The relatable art captures the essence of real women, engrossed in routine tasks like eating toast, brushing their teeth, watching TV, etc.

Artist's refreshingly natural art shows women engrossed in mundane tasks when no one is watching
Cover Image Source: Instagram/Sally Nixon

In April 2015, Illustrator Sally Nixon challenged herself to create one illustration every day for a whole year. The 365-day drawing challenge pushed Nixon to get back to the basics and search for inspiration in her own life and the mundane moments of day-to-day life. The result was a series of refreshing relatable drawings capturing the essence of real women, engrossed in routine tasks like eating toast, brushing their teeth, watching TV, etc.
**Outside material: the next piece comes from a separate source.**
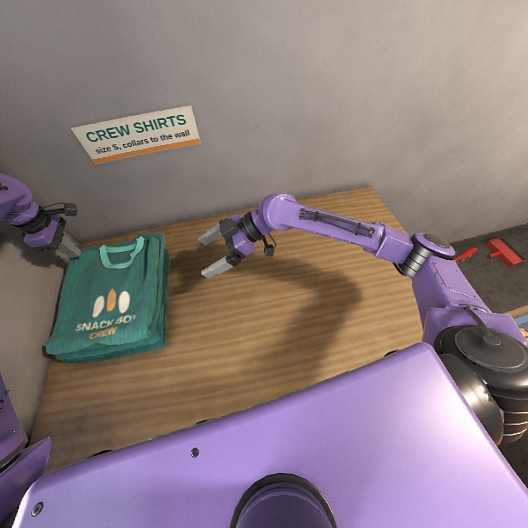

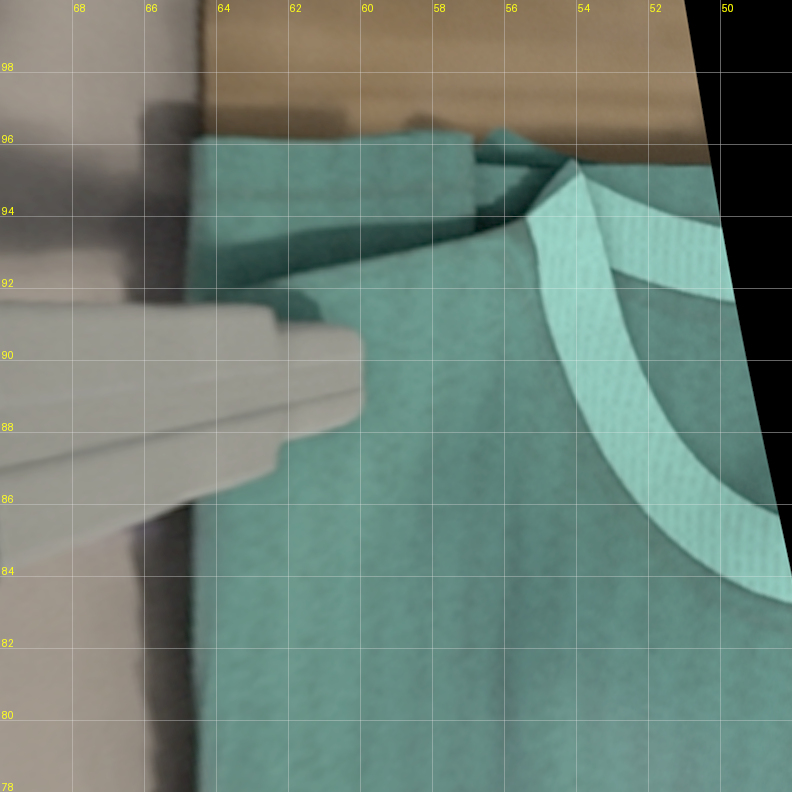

Without the male gaze, a camera, or social media watching their every move, Nixon's muses found peace and solace in the humdrum of their own lives.



 

"This series was part of a 365-day drawing challenge that I started. Making a complete drawing every day means you have to come up with new subjects every day and that can be difficult sometimes. So I looked for inspiration everywhere I could. I'd be in the shower, brushing my teeth, and think 'Okay, this is what I'm drawing today.' I grew to really love illustrating otherwise mundane or routine moments. It's fun to take the ordinary and make it beautiful," the artist told journalist TL Andrews in 2016. "The scenes usually come from my own life and routine."



 

"Everyday objects and situations inspire me. For example, sometimes I'll challenge myself to take a mundane object, like a microwave or a couch, and make it beautiful. So I'll draw it in a certain context to tell a story," she explained. When asked why the series doesn't include any scenes with men in them, Nixon said: "It wasn't on purpose that I didn't include men. I just prefer to draw women because 1) I am a woman so I have plenty of reference material and 2) women are prettier than men. I'm not opposed to including men in future drawings, but this series was more focused on women's relationships with themselves and with other women."